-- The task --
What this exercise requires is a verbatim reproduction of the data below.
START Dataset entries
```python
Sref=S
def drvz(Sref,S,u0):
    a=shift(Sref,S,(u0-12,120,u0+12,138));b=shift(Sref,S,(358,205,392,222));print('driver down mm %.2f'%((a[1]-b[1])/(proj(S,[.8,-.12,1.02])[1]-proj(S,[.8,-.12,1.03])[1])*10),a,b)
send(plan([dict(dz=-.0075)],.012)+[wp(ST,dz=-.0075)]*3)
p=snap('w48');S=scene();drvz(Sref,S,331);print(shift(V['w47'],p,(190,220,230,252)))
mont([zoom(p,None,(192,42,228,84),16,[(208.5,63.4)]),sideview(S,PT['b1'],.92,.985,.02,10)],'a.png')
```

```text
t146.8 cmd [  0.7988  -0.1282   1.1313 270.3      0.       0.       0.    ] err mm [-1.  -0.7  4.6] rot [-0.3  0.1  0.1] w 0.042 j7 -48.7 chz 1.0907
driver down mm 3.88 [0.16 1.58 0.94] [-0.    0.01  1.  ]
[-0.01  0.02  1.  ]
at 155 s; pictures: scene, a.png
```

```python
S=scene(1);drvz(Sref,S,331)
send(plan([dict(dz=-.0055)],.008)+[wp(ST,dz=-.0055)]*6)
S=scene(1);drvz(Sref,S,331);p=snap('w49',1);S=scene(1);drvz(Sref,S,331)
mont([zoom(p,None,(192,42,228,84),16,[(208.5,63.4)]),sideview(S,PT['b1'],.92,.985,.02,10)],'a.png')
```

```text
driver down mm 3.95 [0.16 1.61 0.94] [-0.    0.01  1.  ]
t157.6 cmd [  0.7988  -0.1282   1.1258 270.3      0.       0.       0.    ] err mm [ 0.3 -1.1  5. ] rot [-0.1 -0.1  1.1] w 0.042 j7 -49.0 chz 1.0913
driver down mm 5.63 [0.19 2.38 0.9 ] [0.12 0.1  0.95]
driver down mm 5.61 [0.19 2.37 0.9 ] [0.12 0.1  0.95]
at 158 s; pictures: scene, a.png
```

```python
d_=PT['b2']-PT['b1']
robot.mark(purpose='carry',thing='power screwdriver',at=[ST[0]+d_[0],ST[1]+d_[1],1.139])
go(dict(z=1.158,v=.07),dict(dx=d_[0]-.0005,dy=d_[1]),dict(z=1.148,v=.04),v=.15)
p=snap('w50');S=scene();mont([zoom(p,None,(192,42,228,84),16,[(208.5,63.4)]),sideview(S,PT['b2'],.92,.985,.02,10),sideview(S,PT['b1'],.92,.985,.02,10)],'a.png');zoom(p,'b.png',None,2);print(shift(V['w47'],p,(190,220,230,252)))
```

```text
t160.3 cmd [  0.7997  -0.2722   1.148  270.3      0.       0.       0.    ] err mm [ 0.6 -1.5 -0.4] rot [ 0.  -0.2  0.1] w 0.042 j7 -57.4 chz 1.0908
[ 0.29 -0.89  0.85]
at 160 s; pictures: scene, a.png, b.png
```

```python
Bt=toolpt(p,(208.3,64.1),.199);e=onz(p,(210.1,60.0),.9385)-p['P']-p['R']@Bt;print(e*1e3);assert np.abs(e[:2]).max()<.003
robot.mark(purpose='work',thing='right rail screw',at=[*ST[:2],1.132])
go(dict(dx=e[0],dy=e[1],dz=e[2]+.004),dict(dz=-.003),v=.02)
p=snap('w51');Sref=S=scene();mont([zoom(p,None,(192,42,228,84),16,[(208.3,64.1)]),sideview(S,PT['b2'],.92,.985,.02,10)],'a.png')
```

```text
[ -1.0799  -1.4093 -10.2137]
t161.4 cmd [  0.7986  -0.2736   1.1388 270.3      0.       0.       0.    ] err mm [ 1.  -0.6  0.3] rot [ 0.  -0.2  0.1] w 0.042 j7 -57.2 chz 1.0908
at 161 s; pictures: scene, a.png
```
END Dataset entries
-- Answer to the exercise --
```python
Sref=S
def drvz(Sref,S,u0):
    a=shift(Sref,S,(u0-12,120,u0+12,138));b=shift(Sref,S,(358,205,392,222));print('driver down mm %.2f'%((a[1]-b[1])/(proj(S,[.8,-.12,1.02])[1]-proj(S,[.8,-.12,1.03])[1])*10),a,b)
send(plan([dict(dz=-.0075)],.012)+[wp(ST,dz=-.0075)]*3)
p=snap('w48');S=scene();drvz(Sref,S,331);print(shift(V['w47'],p,(190,220,230,252)))
mont([zoom(p,None,(192,42,228,84),16,[(208.5,63.4)]),sideview(S,PT['b1'],.92,.985,.02,10)],'a.png')
```

```text
t146.8 cmd [  0.7988  -0.1282   1.1313 270.3      0.       0.       0.    ] err mm [-1.  -0.7  4.6] rot [-0.3  0.1  0.1] w 0.042 j7 -48.7 chz 1.0907
driver down mm 3.88 [0.16 1.58 0.94] [-0.    0.01  1.  ]
[-0.01  0.02  1.  ]
at 155 s; pictures: scene, a.png
```

```python
S=scene(1);drvz(Sref,S,331)
send(plan([dict(dz=-.0055)],.008)+[wp(ST,dz=-.0055)]*6)
S=scene(1);drvz(Sref,S,331);p=snap('w49',1);S=scene(1);drvz(Sref,S,331)
mont([zoom(p,None,(192,42,228,84),16,[(208.5,63.4)]),sideview(S,PT['b1'],.92,.985,.02,10)],'a.png')
```

```text
driver down mm 3.95 [0.16 1.61 0.94] [-0.    0.01  1.  ]
t157.6 cmd [  0.7988  -0.1282   1.1258 270.3      0.       0.       0.    ] err mm [ 0.3 -1.1  5. ] rot [-0.1 -0.1  1.1] w 0.042 j7 -49.0 chz 1.0913
driver down mm 5.63 [0.19 2.38 0.9 ] [0.12 0.1  0.95]
driver down mm 5.61 [0.19 2.37 0.9 ] [0.12 0.1  0.95]
at 158 s; pictures: scene, a.png
```

```python
d_=PT['b2']-PT['b1']
robot.mark(purpose='carry',thing='power screwdriver',at=[ST[0]+d_[0],ST[1]+d_[1],1.139])
go(dict(z=1.158,v=.07),dict(dx=d_[0]-.0005,dy=d_[1]),dict(z=1.148,v=.04),v=.15)
p=snap('w50');S=scene();mont([zoom(p,None,(192,42,228,84),16,[(208.5,63.4)]),sideview(S,PT['b2'],.92,.985,.02,10),sideview(S,PT['b1'],.92,.985,.02,10)],'a.png');zoom(p,'b.png',None,2);print(shift(V['w47'],p,(190,220,230,252)))
```

```text
t160.3 cmd [  0.7997  -0.2722   1.148  270.3      0.       0.       0.    ] err mm [ 0.6 -1.5 -0.4] rot [ 0.  -0.2  0.1] w 0.042 j7 -57.4 chz 1.0908
[ 0.29 -0.89  0.85]
at 160 s; pictures: scene, a.png, b.png
```

```python
Bt=toolpt(p,(208.3,64.1),.199);e=onz(p,(210.1,60.0),.9385)-p['P']-p['R']@Bt;print(e*1e3);assert np.abs(e[:2]).max()<.003
robot.mark(purpose='work',thing='right rail screw',at=[*ST[:2],1.132])
go(dict(dx=e[0],dy=e[1],dz=e[2]+.004),dict(dz=-.003),v=.02)
p=snap('w51');Sref=S=scene();mont([zoom(p,None,(192,42,228,84),16,[(208.3,64.1)]),sideview(S,PT['b2'],.92,.985,.02,10)],'a.png')
```

```text
[ -1.0799  -1.4093 -10.2137]
t161.4 cmd [  0.7986  -0.2736   1.1388 270.3      0.       0.       0.    ] err mm [ 1.  -0.6  0.3] rot [ 0.  -0.2  0.1] w 0.042 j7 -57.2 chz 1.0908
at 161 s; pictures: scene, a.png
```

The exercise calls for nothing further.